Если по вестибюлю можно о чем-то судить, то «Хендрикс» определенно удовлетворял моему второму требованию. Кертис мог бы поставить здесь в ряд три или даже четыре лимузина Банкрофта, и все равно осталось бы место для проезда робота-мойщика. Относительно первого требования у меня такой уверенности не было. Степы и потолок покрывал неровный узор осветительных плиток, чей срок службы несомненно подходил к концу. Их тусклому сиянию удавалось лишь сгрести полумрак в середину помещения. Самым сильным источником освещения был свет, проникающий с улицы.
В вестибюле не было ни одной живой души, но от стойки у противоположной стены исходило слабое голубое сияние. Пройдя мимо невысоких кресел и соскучившихся по полировке столов с металлическими крышками, я обнаружил экран встроенного в стойку монитора.
По экрану неслась снежная пороша отсутствия соединения. В нижнем углу мигала надпись на английском, испанском и японском:
ГОВОРИТЕ
Оглянувшись вокруг, я снова посмотрел на экран.
Никого.
Я кашлянул, прочищая горло.
Надпись погасла и сменилась на новую:
ВЫБЕРИТЕ ЯЗЫК
– Я хочу снять номер, – попробовал я по-японски, из чистого любопытства.
Экран ожил так неожиданно, что я непроизвольно отступил назад. Блуждающие разноцветные фрагменты быстро сложились в смуглое лицо азиатского типа, темнеющее над чёрной рубашкой и галстуком. Улыбнувшись, лицо преобразовалось в лицо европейской женщины, чуть состарилось, и в конце концов передо мной возникла светловолосая тридцатилетняя женщина в строгом деловом костюме. Выбрав идеальный облик для общения, отель одновременно пришел к выводу, что я все же не умею говорить по-японски.
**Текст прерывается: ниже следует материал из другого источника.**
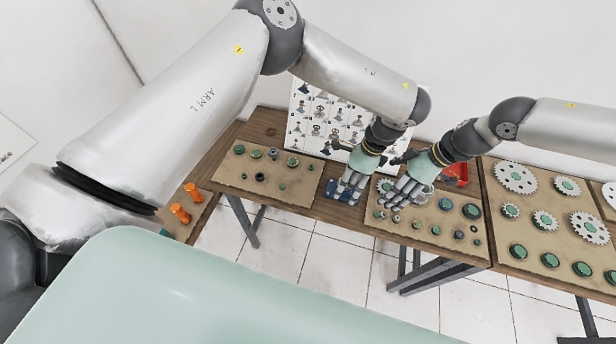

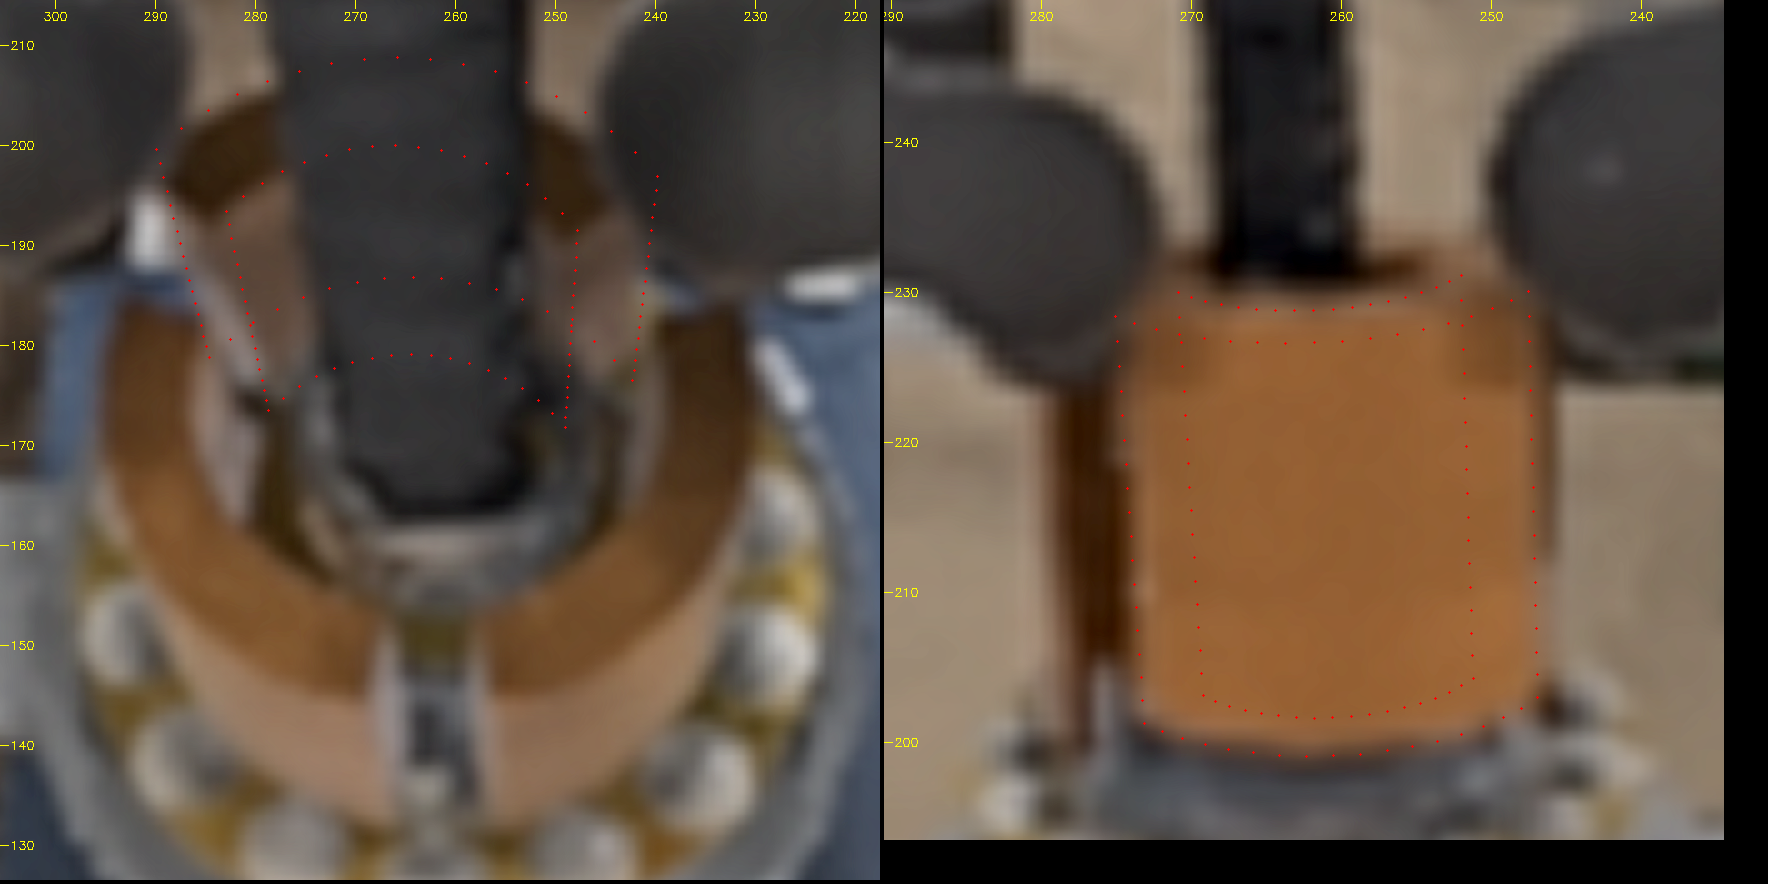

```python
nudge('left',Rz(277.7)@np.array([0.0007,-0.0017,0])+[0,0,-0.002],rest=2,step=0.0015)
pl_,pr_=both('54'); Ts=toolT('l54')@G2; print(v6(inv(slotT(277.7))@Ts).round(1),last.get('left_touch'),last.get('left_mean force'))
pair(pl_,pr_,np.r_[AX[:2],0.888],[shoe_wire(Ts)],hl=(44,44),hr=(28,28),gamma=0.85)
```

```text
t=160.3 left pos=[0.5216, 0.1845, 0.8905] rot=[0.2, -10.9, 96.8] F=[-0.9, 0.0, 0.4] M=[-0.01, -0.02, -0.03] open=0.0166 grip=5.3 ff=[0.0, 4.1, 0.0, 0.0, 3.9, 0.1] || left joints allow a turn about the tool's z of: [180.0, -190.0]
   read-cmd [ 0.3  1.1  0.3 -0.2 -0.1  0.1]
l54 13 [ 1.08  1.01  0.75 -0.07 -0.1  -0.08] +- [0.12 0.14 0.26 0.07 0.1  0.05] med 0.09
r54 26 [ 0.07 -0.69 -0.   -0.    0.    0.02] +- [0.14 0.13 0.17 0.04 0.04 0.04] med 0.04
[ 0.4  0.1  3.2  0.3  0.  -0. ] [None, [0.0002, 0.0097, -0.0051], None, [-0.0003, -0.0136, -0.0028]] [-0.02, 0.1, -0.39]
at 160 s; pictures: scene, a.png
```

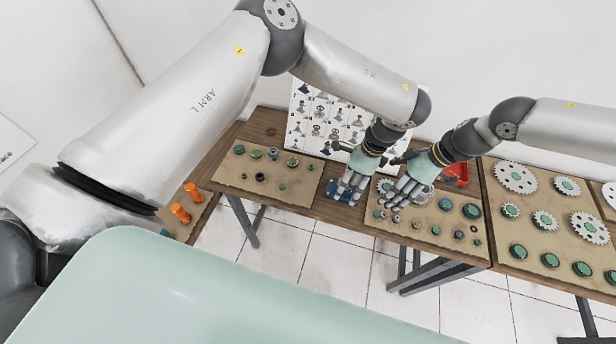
– Добрый день, сэр. Добро пожаловать в отель «Хендрикс», основанный в 2087 году и существующий поныне. Чем мы можем вам помочь?
Я повторил просьбу, перейдя на амеранглик.
– Благодарю вас, сэр. Можем предложить несколько номеров, все полностью подключенные к информационной и развлекательной системам города. Будьте добры, укажите ваши пожелания относительно размеров и этажа.
1
Феромонал – половой аттрактант, пахучее вещество, выделяемое насекомыми для привлечения особей противоположного пола. – Здесь и далее примеч. пер.